До этого плавания Сименон был талантливым ремесленником литературного цеха. Теперь, на воде, он понял и оценил скромное величие Ремесла с большой буквы. И дугообразный десятикилометровый туннель на плато Лангр, не освещенный ни единой лампой, из которого он вырвался в сияющую и быструю Сену, кажется символом этого перехода от одного этапа творчества к другому.
В следующем году, уже на «Остготе», он напишет свой первый настоящий роман, задуманный, вероятно, еще на «Жинетте», своего первого «мегрэ» — «Питер Латыш». И впервые поставит свое подлинное имя.
Сименон боялся судьбы Джерома, который замыслил книгу о достопримечательностях, шлюзах и пейзажах Темзы, и рассовал все это по главам, подкрепив их для занимательности "юмористическими подпорками". Но издатель, ни минуты не раздумывая, безжалостно выбросил в корзину почти все, кроме анекдотов. Получилась веселая книжка, о которой критики писали, что это шедевр "вагонной литературы".

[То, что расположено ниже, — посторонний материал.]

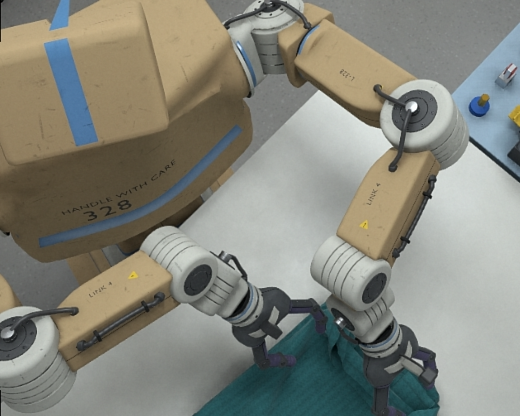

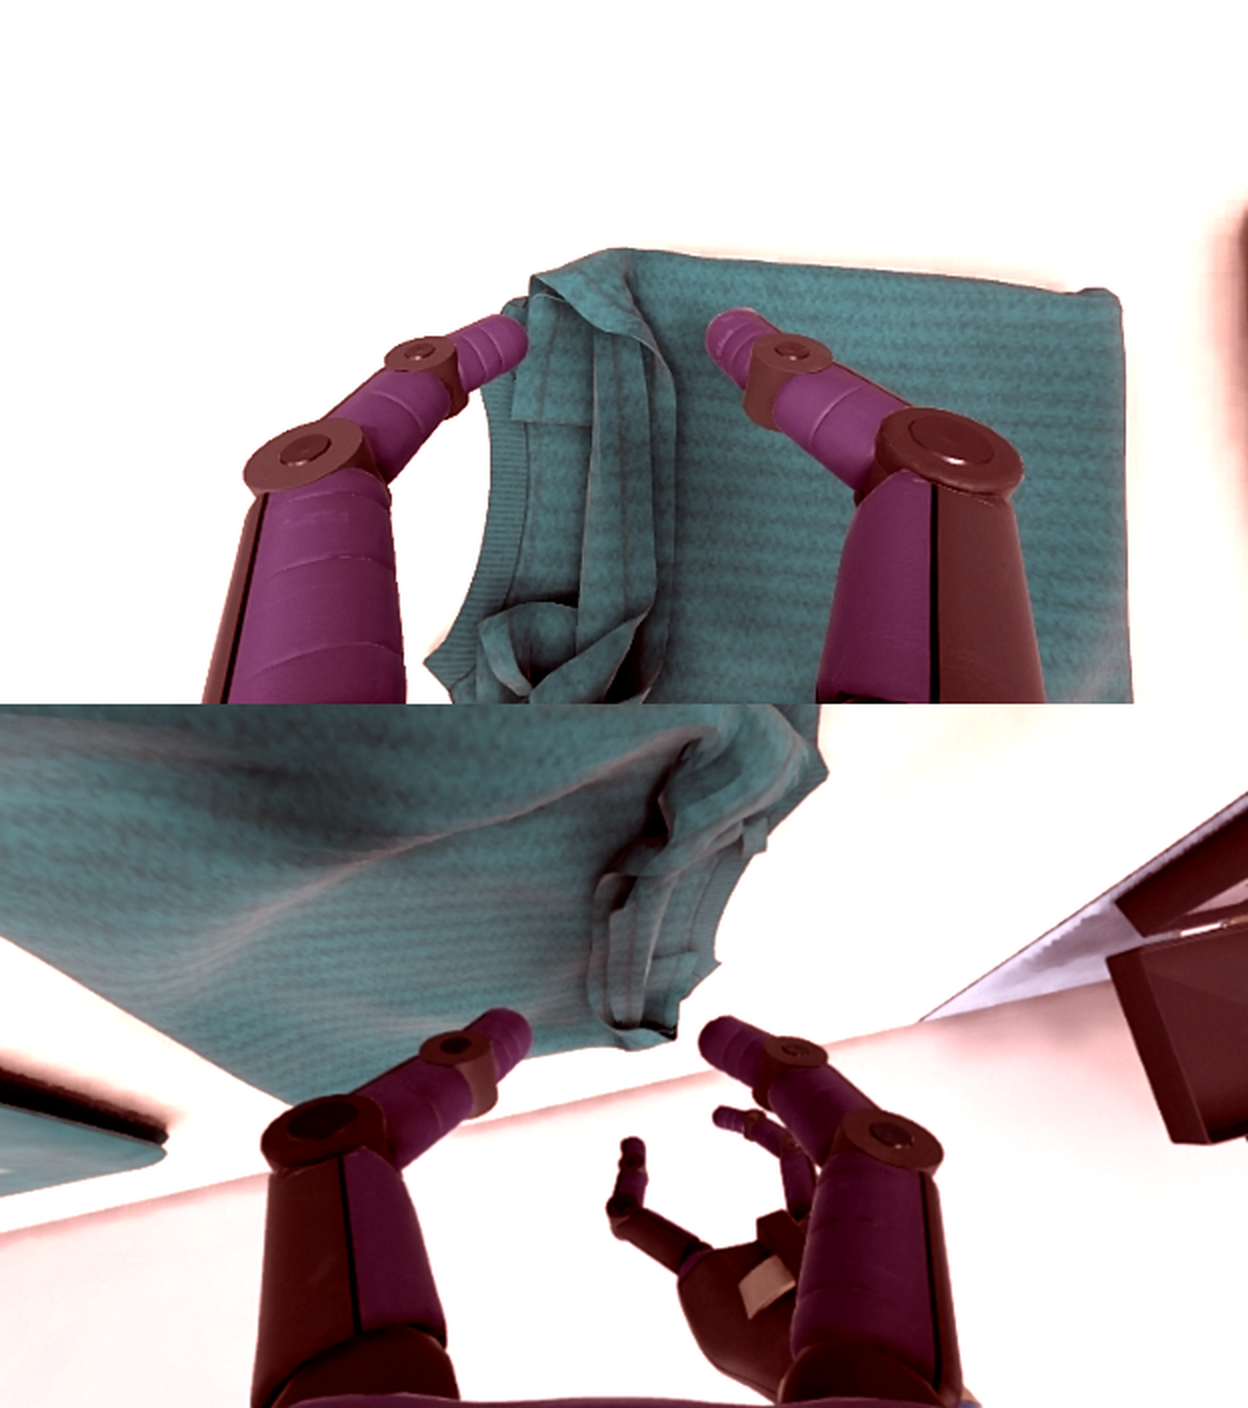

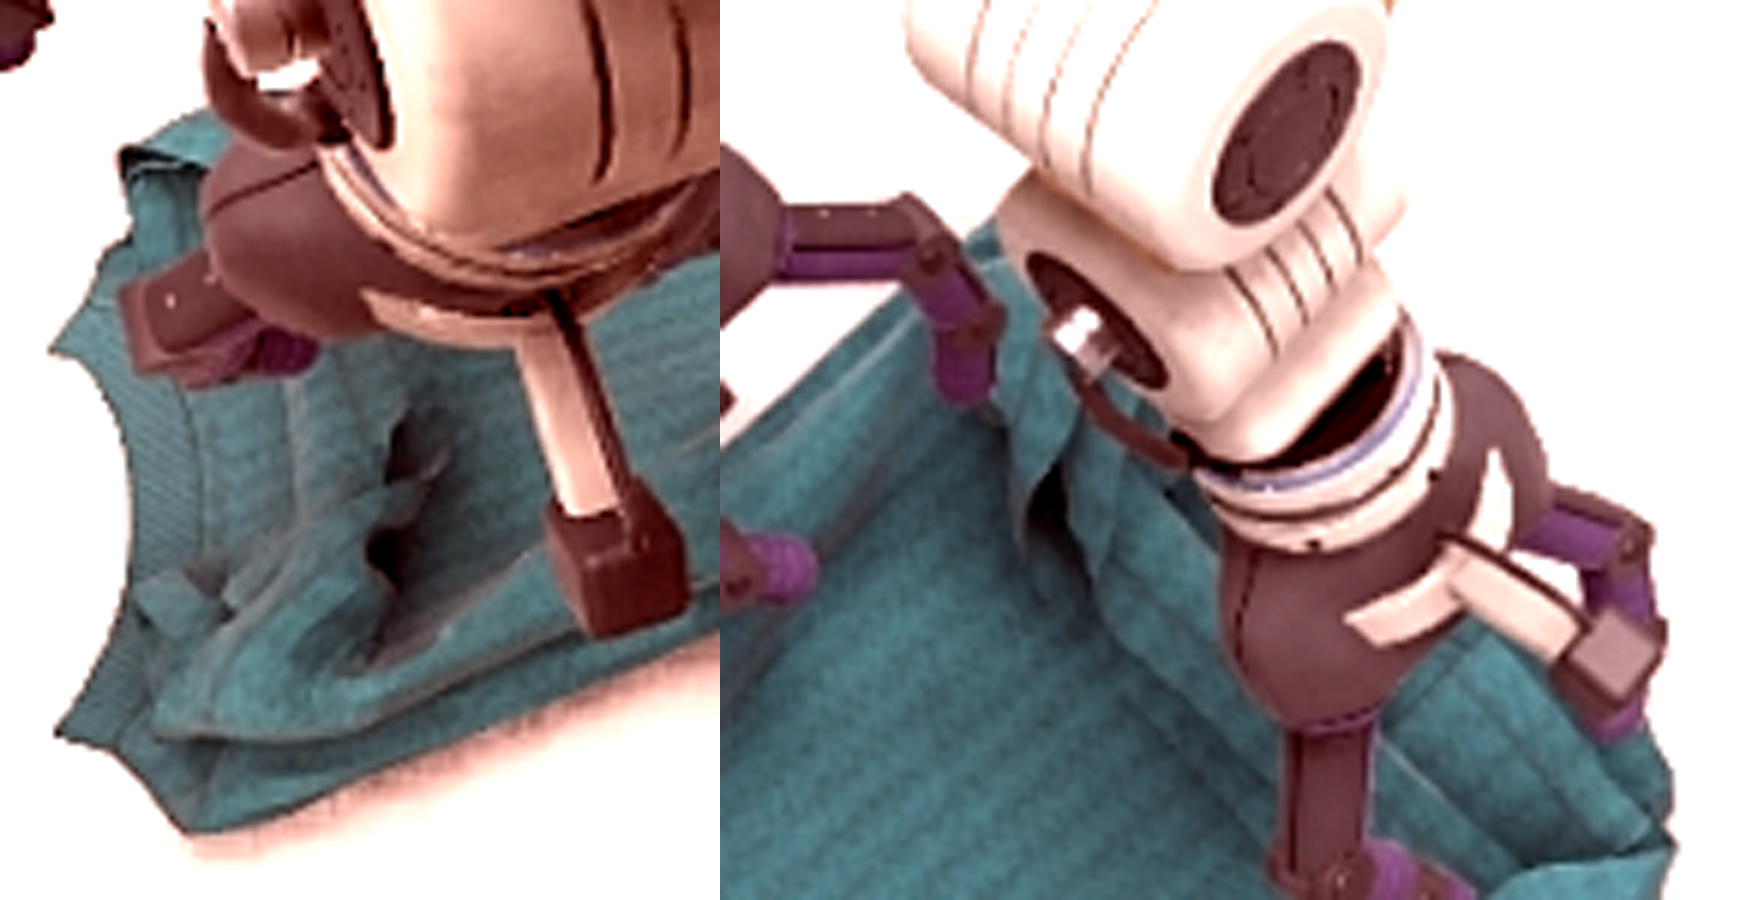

Сименон не отбросил "юмористических подпорок", но отвел им надлежащую роль и место в своем творчестве. И если он стал писателем, каким его сегодня знает мир, то это потому, что сумел, как он сам пишет, "познать земной шар вдоль и поперек", во всем многообразии природы, климата, городов, нравов, получить доступ в разные социальные слои и одинаково свободно чувствовать себя в рыбацком кабачке, на ярмарке или в салоне банкира.